87 We acknowledge that there are situations where courts have interpreted sections of Acts separated by the word "or" in the way contended for by Mr Appudurai. We do not accept that such an interpretation should be given in these circumstances where the same works, services or facilities are in issue[30]. We consider that use of the words "and" and "or" in different subsections of the same section (section 62) imply an intent to mean different things. The onus would be upon the person contending that they mean the same thing to justify this by reference to the natural and unambiguous meaning of the section or the purpose or object of the Act as required by section 35 of the Interpretation of Legislation Act 1984. We do not consider that Mr Appudurai in his arguments has done either of these things. We consider that his argument is highly contrived and contrary to the purposive approach we have found it is appropriate to apply in this case.
88 We must admit to finding his argument difficult to comprehend. He appears to be arguing that section 62(5)(a) authorises the inclusion of a condition required to implement an approved development contributions plan itself other than collection of a levy, which is already covered by section 46N. He also seems to be arguing that the terms of section 62(5) do not limit the council to one or other only of the three options listed, but may include a condition requiring both a levy under an approved development contributions plan (under section 62(5)(a)) as well as a condition that specified works, services or facilities that are necessary as a result of the grant of the permit are be provided by the applicant under section 62(5)(c), provided that a person who seeks to act under a permit is given credit for providing works pursuant to paragraph 62(5)(c) when also levied under paragraph (a). Such an interpretation would enable the council to do what it is trying to do here where the council wants the works to be provided by Dennis Family Corporation (Stage 2 of Linsell Boulevard and its intersection with Narre Warren-Cranbourne Road) and it will offset the works against the levies otherwise payable in respect of the land in the Permit but only to the extent of the value of the levies, not the full value of the works.

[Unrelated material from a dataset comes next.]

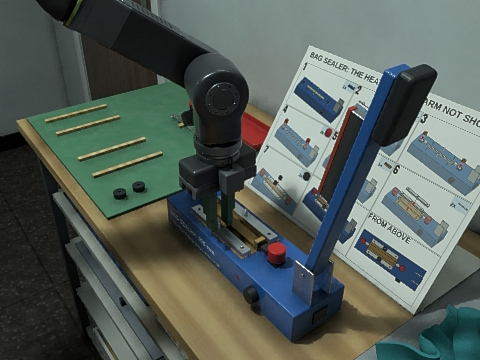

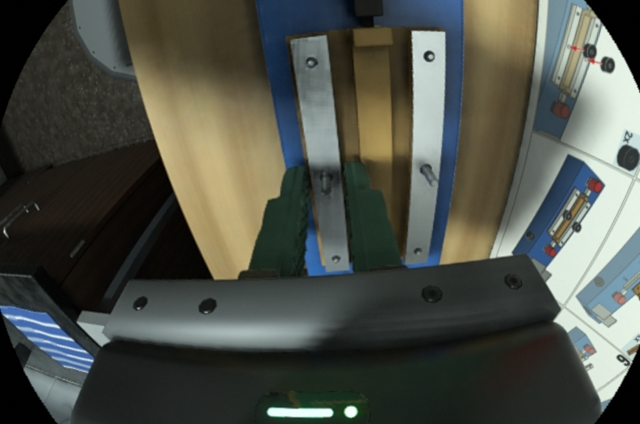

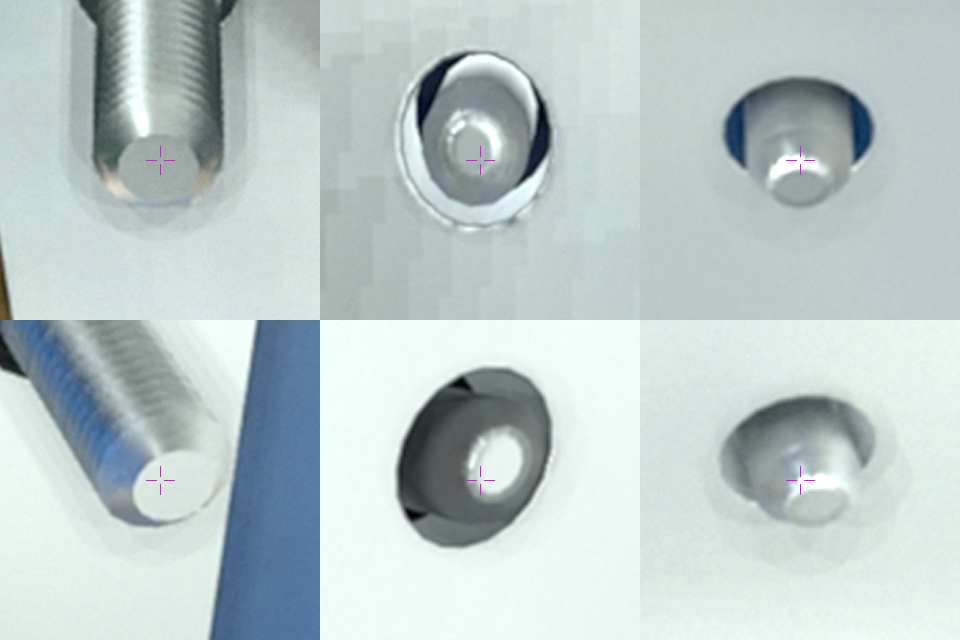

89 We do not accept this interpretation. We consider it to be contrary to the plain ordinary meaning of sections 62(5) and 62(6) and contrary to the purpose of the 2004 Act which amended them. For the reasons we have set out above, we also consider that such an interpretation is completely at odds with the nature of development contributions plans as included in the Planning and Environment Act 1987 and supported by material such as the Development Contribution Guidelines. (This is material which the government intends shall be used in conjunction with the provisions of the Act to guide users in their understanding of the development contributions system and in the legislative provisions in the Act, and the preparation and administration of development contributions plans.) Finally, we consider that the whole concept of "double dipping", which this interpretation seeks to justify, is at odds with the principles set out originally in the Eddie Baron case, particularly that relating to equity.